Andremo dunque incontro a una schizofrenica divisione dell’umanità, con una componente tenacemente stanziale e una che cambia continente con la stessa disinvoltura con cui si cambiano i calzini?
Difficile prevedere un futuro in continuo movimento, come dicevano Eraclito e il maestro Yoda, ma personalmente ritengo di no.
Più probabile invece che questo tipo di scelta investa l’intera popolazione in maniera trasversale, diversificandosi per fasce d’età, più che per tipologia caratteriale.
Una gioventù nomade che, dopo aver accumulato una mole di esperienze inimmaginabile per le precedenti generazioni, raggiunta una certa età, deciderà di tornare a casa o sceglierà un posto in cui finalmente fermarsi, per motivi prevalentemente fisici o psicologici.
Comunque, a prescindere da come andranno le cose, c’è un aspetto che non andrebbe sottovalutato.

Questo fenomeno offre già da ora concrete opportunità di sviluppo economico. Penso per esempio ai tantissimi paesini italiani, la cui esistenza è minacciata dallo svuotamento demografico e che, in termini di bellezze naturali, artistiche e storiche, non avrebbero niente da invidiare alle località più esotiche.
Perché il nomade digitale, ovviamente, i soldi guadagnati li spende nel posto in cui vive. Pagando l’alloggio, facendo la spesa tutti i giorni, comprando accessori e usufruendo dei servizi.
Una sfida che richiede imprenditori anche piccoli, ma lungimiranti e amministrazioni comunali illuminate, che sappiano garantire determinati standard e promuovere efficacemente il proprio territorio nei vari siti e blog frequentati dai nomads. Offrendo magari facilitazioni di qualche tipo, per essere competitivi con località in cui il costo della vita è decisamente più basso.
Siamo un paese in crisi, che ha da offrire tante cose, fuorché il lavoro per propri cittadini. Perciò una simile opportunità non andrebbe scartata, con la frettolosa supponenza che certa classe politica e imprenditoriale manifesta tradizionalmente verso tutte le iniziative che non contemplano appalti a molte cifre.

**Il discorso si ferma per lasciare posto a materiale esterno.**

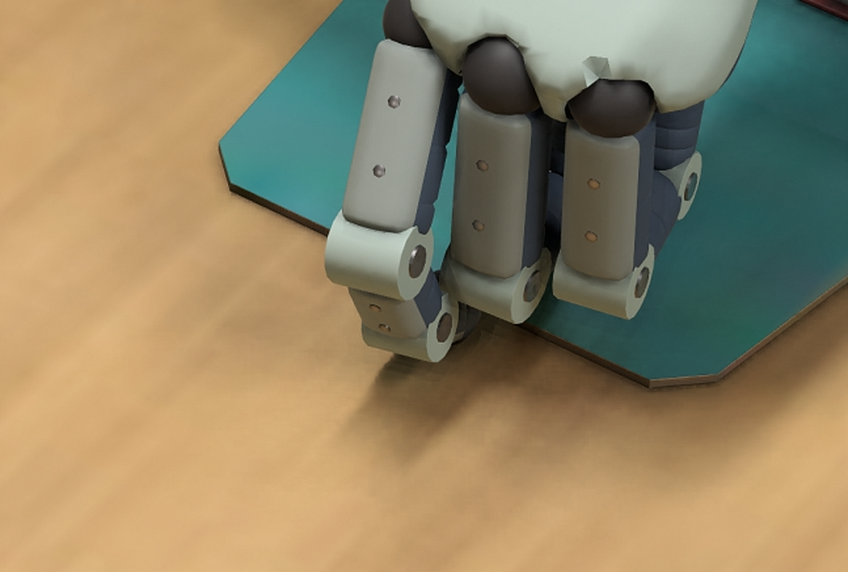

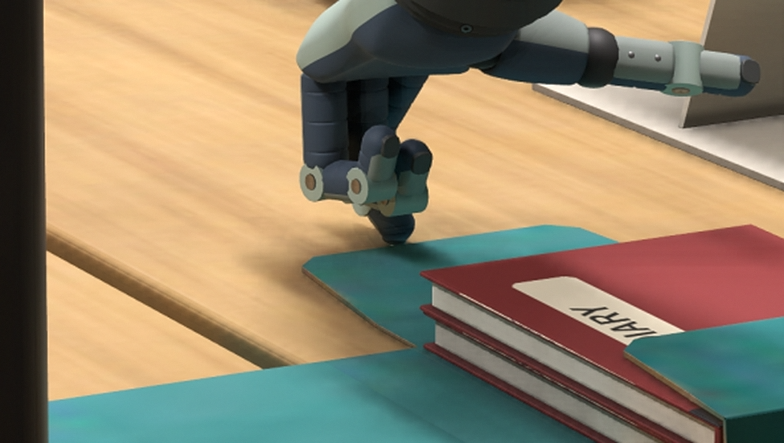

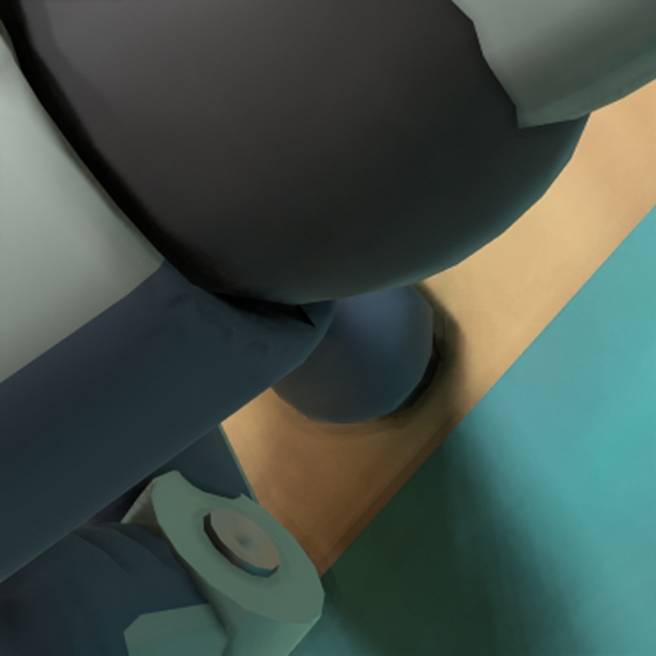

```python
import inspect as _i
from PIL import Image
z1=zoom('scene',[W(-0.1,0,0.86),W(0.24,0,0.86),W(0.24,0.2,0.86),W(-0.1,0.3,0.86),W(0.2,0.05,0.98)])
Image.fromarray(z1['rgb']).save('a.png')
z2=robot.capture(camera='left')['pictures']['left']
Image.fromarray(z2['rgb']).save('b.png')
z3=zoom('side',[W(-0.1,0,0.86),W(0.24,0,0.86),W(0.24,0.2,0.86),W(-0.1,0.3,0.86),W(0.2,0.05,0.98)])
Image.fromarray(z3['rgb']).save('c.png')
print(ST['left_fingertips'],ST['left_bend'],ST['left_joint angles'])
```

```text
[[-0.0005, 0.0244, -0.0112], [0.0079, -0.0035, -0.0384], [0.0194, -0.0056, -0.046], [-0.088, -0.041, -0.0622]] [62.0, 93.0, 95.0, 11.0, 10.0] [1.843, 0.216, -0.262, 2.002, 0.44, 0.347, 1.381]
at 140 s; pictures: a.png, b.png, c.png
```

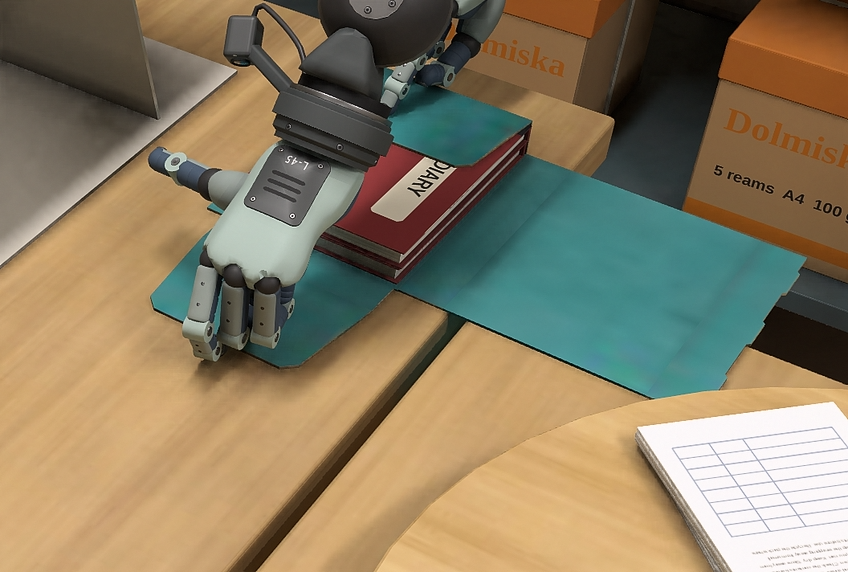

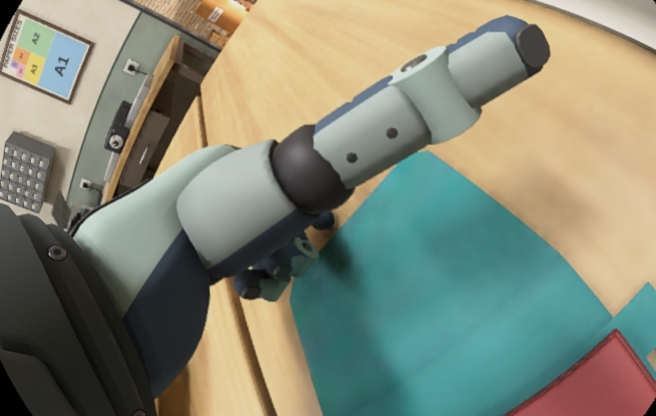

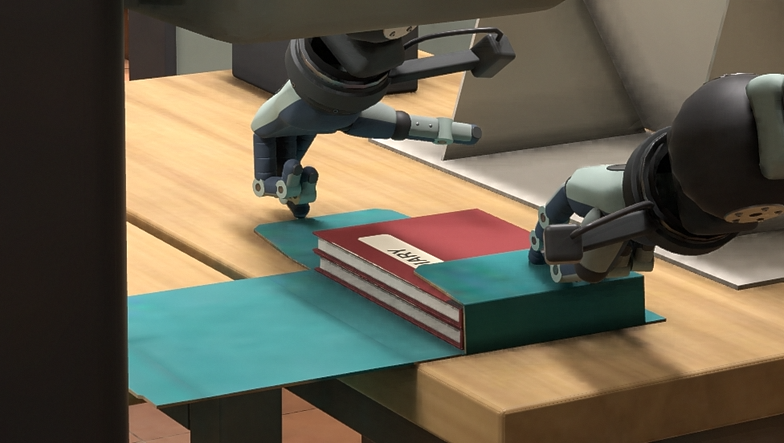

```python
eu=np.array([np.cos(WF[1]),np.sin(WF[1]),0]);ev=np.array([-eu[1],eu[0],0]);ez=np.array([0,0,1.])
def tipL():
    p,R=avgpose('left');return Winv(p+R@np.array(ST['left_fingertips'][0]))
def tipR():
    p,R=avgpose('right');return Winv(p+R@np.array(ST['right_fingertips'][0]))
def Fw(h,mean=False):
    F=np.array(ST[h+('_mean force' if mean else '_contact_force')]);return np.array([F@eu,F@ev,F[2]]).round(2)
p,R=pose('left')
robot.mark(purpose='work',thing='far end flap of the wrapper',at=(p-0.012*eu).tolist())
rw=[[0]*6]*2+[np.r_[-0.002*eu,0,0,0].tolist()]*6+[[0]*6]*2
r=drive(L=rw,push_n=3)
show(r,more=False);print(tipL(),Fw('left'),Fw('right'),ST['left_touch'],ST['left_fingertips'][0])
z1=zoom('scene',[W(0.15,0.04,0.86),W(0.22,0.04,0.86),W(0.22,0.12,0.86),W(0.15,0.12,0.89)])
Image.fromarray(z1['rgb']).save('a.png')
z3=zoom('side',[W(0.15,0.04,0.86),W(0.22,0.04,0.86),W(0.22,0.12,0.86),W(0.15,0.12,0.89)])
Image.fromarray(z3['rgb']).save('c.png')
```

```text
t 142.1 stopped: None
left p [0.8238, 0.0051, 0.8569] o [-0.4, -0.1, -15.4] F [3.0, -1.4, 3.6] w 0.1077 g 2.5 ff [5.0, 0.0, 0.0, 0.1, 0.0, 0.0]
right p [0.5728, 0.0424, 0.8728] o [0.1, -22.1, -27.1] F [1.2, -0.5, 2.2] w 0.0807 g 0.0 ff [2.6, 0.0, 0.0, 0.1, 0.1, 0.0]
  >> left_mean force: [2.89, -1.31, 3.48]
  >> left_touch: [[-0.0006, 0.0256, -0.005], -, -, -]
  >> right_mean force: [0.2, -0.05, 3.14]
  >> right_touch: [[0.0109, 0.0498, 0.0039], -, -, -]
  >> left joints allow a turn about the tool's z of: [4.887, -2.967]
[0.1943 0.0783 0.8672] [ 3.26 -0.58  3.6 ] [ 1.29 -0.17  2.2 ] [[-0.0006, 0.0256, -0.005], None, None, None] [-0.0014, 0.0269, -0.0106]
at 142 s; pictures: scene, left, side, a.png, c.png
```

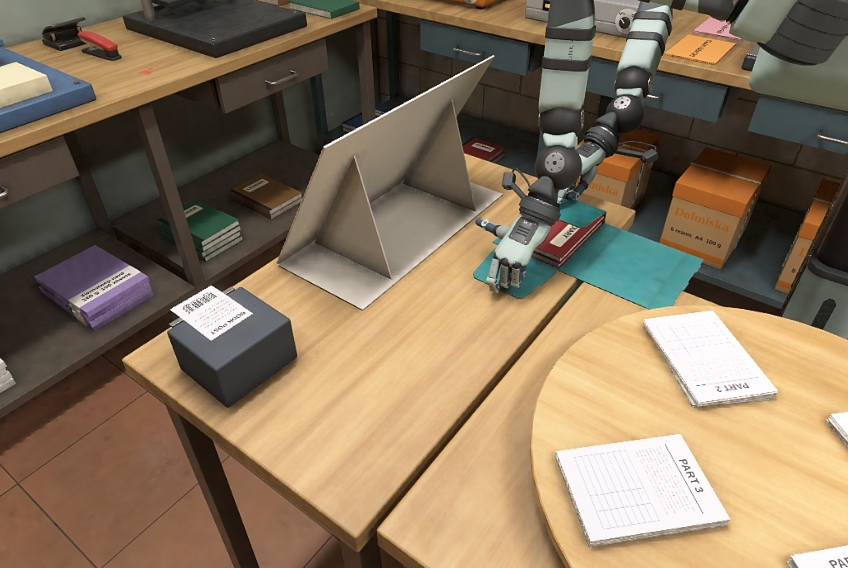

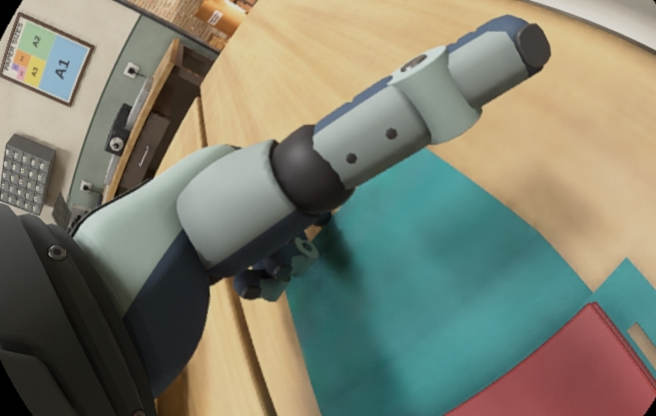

Attrezzare un paesino con un collegamento internet efficiente e uno spazio lavorativo comune costerebbe molto meno, in termini sia di denaro che di impatto ambientale, dei tanti, troppi ecomostri che hanno infestato la nostra penisola, per rimanere poi in vari stadi di sequestro o demolizione.
Mentre le ricadute, non solo economiche, ma anche umane, sociali, culturali, sarebbero incalcolabili.
In definitiva, il nomadismo digitale potrebbe rivelarsi una risorsa per tutti, nomadi e stanziali.

D’altronde Gunter Grass, qualche anno fa, parlando dei Rom disse che erano gli unici a potersi definire davvero europei, vivendo ovunque come a casa propria.
E allora chi, meglio dei digital nomads, potrebbe davvero definirsi cittadino del mondo?